Dec. 17, 2012 at 9:29 AM ET
It's been the question that's loomed over the entire second season of "Homeland": Would the show dispatch one of its two lead characters (Nicholas Brody, played by Damian Lewis) or continue to have him dodge fire for another 12 episodes?
[Warning: Spoilers "Homeland's" season finale follow.]
The answer was not apparent early in the hour, despite the teasers' many insinuations that someone significant would be getting embalmed, draped in military whites and chucked off of a naval ship. Quinn (Rupert Friend), the black ops agent with Brody in his sights about ten minutes into the finale, had a change of heart.
He confronted Estes (David Harewood) in his bedroom and called him out on nearly two seasons' worth of shady doings. Saying he was only charged with dispatching "bad guys," Quinn advised Estes to leave Brody alone or he'd end up back in that house one night to more grim consequences.
As for Carrie (Claire Danes), who was once again playing house with Brody, she had to make the episode's titular "Choice." Her work aiding the killing of Abu Nazir (Navid Negahban) brought in an official offer to be station chief at the C.I.A., reinstating the job she lost at the end of season one -- but only at the cost of cutting her ties with Brody.
The decision caused a rift between Carrie and Saul (Mandy Patinkin), who was sprung from his Langley detention once Quinn got his hooks into Estes.
During Walden and Nazir's respective funerals -- the latter was the one at sea, seen during the previews -- Carrie and Brody retire to an office where she decides that she chooses him over her career... until Brody's car explodes in front of Walden's funeral service, killing Estes, Walden's family and several hundred other people in the process.
Carrie pulls a gun on Brody, but after he promises Nazir was behind the whole thing, they make a run for it. (She had a secret shed, flush with cash and fake IDs, tucked away the whole time.) Fortunately for them, they're also presumed dead -- especially since the response team soon figured out that the bomb was in his car. And that tape about him admitting to (not) blowing up last season emerges on national news, courtesy of a terrorism group, re-purposed to claim responsibility for the latest turn of events. Brody is alive, but he is officially outed.
With Estes dead, Saul is the ranking officer in the counter-terrorism unit, assuming his protégé is dead (or really off the rails). In a comforting turn of events, Saul's absentee wife says that she's coming back.
Brody's family, officially knocked off their pedestal, await the nation's scorn as news trucks start rolling up in front of their house.

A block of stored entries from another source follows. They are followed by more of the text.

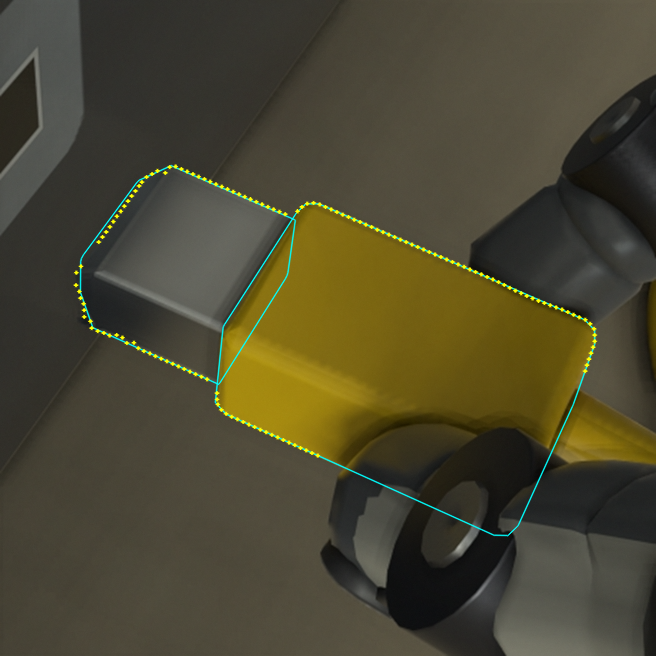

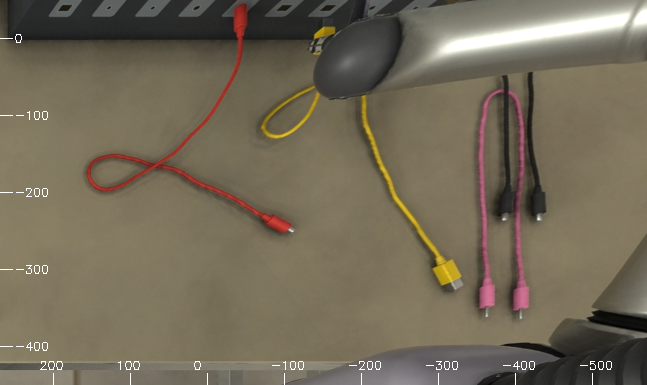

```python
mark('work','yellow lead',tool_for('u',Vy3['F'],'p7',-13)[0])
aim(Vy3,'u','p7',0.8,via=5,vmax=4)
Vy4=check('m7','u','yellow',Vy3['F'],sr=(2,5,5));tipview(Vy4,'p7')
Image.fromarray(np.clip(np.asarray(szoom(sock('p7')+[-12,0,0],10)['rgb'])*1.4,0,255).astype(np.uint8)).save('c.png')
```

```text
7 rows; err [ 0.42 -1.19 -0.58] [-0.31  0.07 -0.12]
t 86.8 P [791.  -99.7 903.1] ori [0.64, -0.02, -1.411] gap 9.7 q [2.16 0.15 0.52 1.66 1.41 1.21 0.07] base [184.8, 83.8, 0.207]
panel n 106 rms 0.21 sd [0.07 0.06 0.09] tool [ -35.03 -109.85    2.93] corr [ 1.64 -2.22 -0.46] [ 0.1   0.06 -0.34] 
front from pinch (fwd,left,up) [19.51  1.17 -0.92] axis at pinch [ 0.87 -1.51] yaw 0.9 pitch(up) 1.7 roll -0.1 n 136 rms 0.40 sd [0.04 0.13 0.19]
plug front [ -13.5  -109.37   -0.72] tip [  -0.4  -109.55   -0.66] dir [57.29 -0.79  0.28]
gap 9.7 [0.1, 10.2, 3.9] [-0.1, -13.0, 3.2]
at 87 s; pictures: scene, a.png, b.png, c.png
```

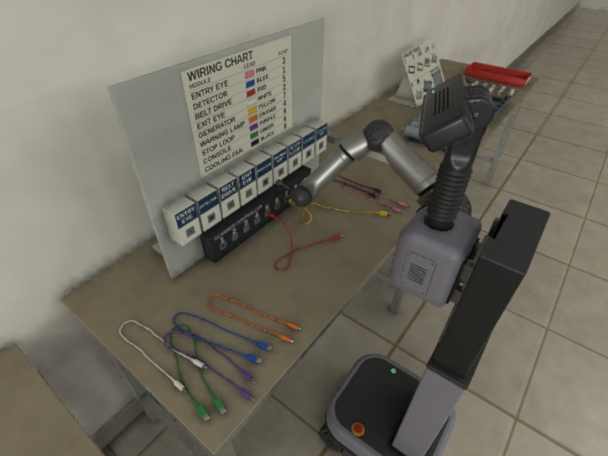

As for Brody, publicly vilified and off the grid, he gets sent on his merry way. Carrie made her choice, and it's not really that surprising -- and more true to her character than anything she's done the last few episodes. She tells Brody her cause is calling her and that she'll clear his name. The word "love" is mentioned several times. Tears are shed.
Thankfully, Saul does not suffer in the dark for long. In the last shot, in a room of hundreds of dead bodies, Carrie calls his name -- and he smiles, much like she did at the end of the season premiere.